Although matinees cost less, movies are otherwise priced the same year-round. However, if demand is greater on certain days or seasons than on others, it makes sense for theaters to raise ticket prices.

Photo from The Atlantic.

On the subject of varied prices based on the time of year or day of the week, Orbach and Einav write (emphasis added):

Much of the reluctance to adopt variable pricing stems from formidable concerns about the costs of administering and policing price differentiation across movies. Such differentiation may present a challenge to the industry, but it should neither be confused with, nor should it supersede, price differentiation across show times. Practical obstacles to variable pricing across movies, if such exist, cannot explain why movies are priced uniformly on weekdays and weekends and throughout the year. Thus, those who remain skeptic of the viability of price differentiation across movies, should still accept the view regarding the likely profitability and viability of non-uniform prices along the show-time dimension (150).

Another idea for how to vary ticket prices is by reducing the price every week or so. A criticism of this idea raised in the Atlantic is that “[y]ou can’t consistently cut prices after a successful opening weekend. If people knew that ticket prices would fall after a big opening, many more would wait until the second or third weekend to see it, which would, ironically, destroy the meaning of opening weekends.” I think this claim is mostly true, but it may not be the case for event movies. I remember a few years ago my math teacher was talking about if movie prices should be nonuniform and asked the class how many of us would be willing to pay $25 to see the latest Harry Potter film on opening day. Around a quarter of the class raised their hands. Therefore, theaters could potentially raise prices to very high amounts early on for event movies, and later the price could become the same as other movies. This way everyone who doesn’t want to pay extra would pay the same price as they would if all prices were equal, and the theater would make more money.

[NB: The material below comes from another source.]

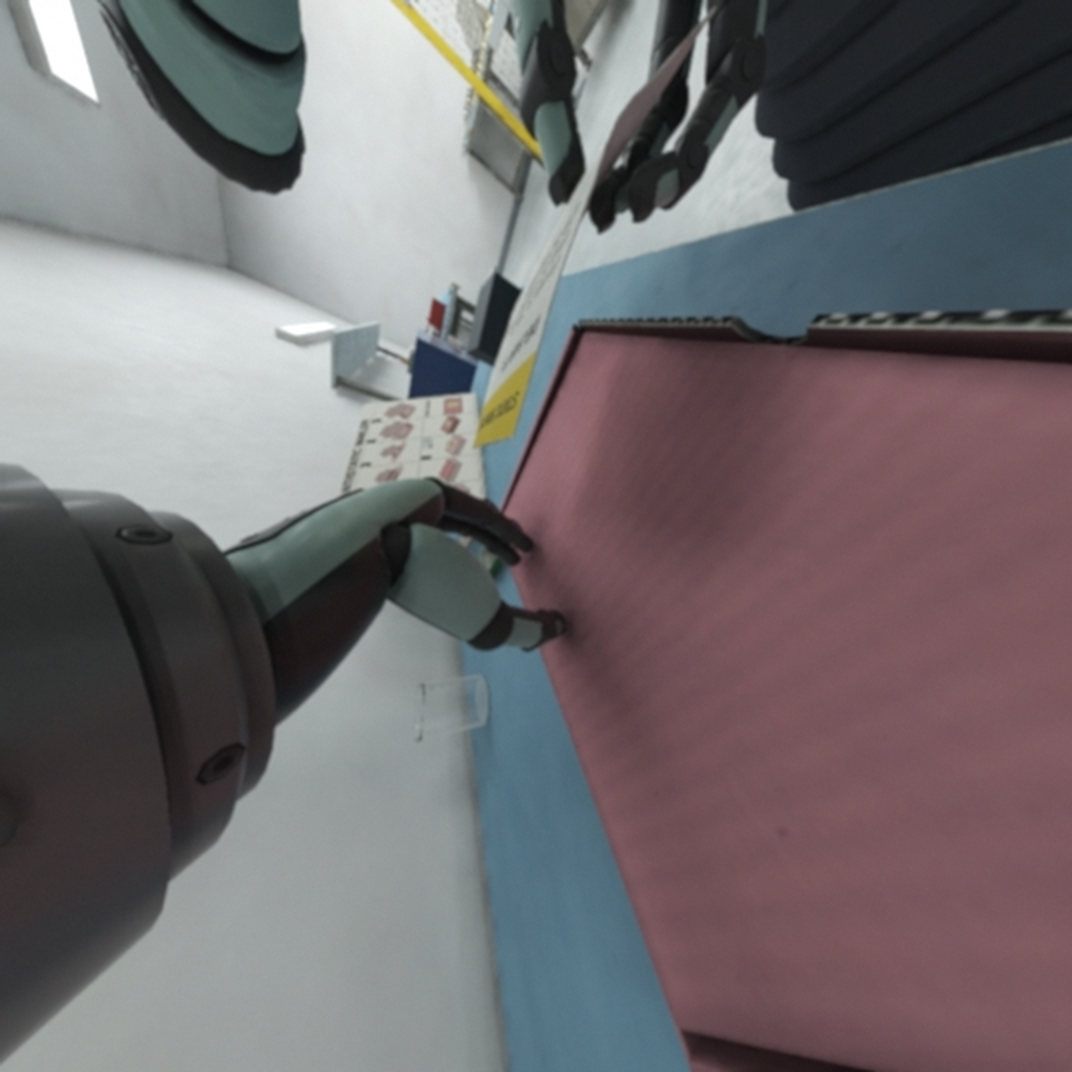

will we continue to see uniform ticket prices in the future?

We may not. According to ABC News, Steven Spielberg recently said, “You’re going to have to pay $25 to see the next ‘Ironman.’  And you’re probably only going to have to pay $7 to see ‘Lincoln,'” suggesting future high-budget films will cost more to see than lower-budget ones.

have movie tickets become more expensive over the years?

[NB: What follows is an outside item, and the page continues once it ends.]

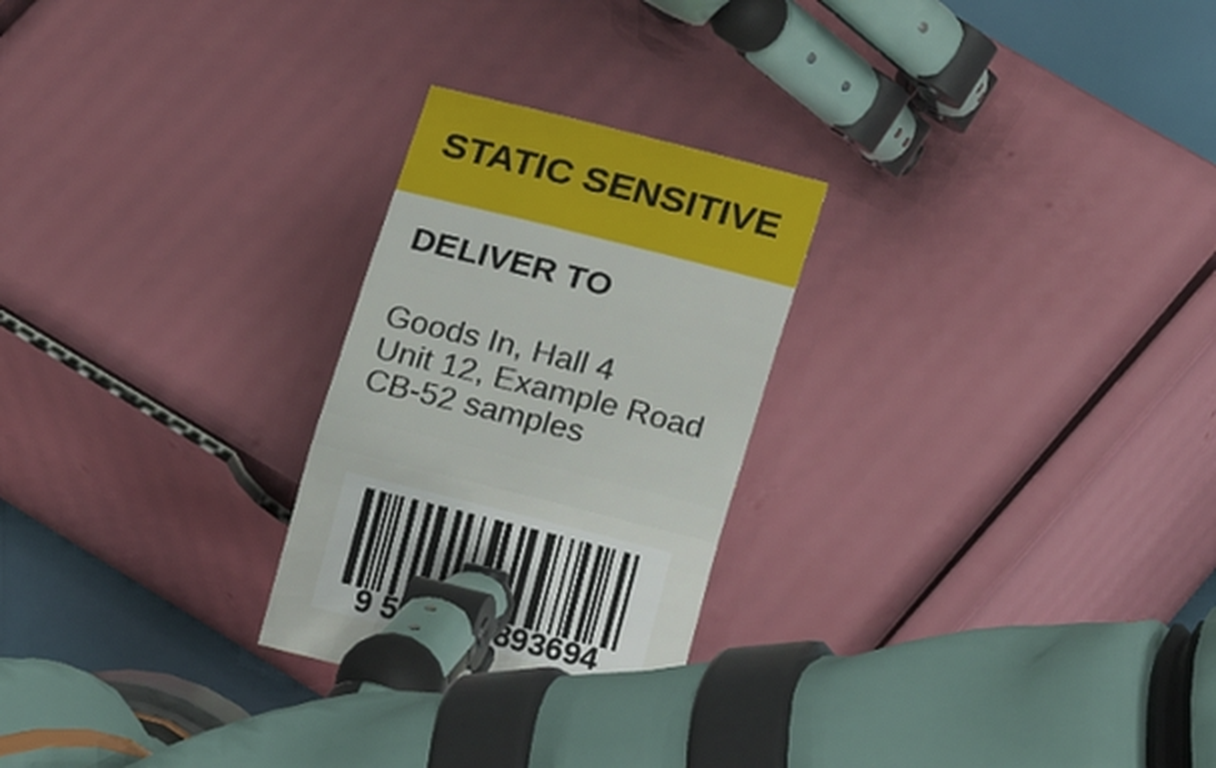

Photo from The New York Times.

Yes and no. As the graph to the side from a New York Times article shows, movie prices have indeed increased in recent years. However, the article also states that “Patrick Corcoran, the director of media and research for the National Association of Theatre Owners, points out that a ticket purchased for the average price of $1.65 in 1971 would cost $9.20 today — higher than the actual industry average, if adjusted according to the general inflation rate.”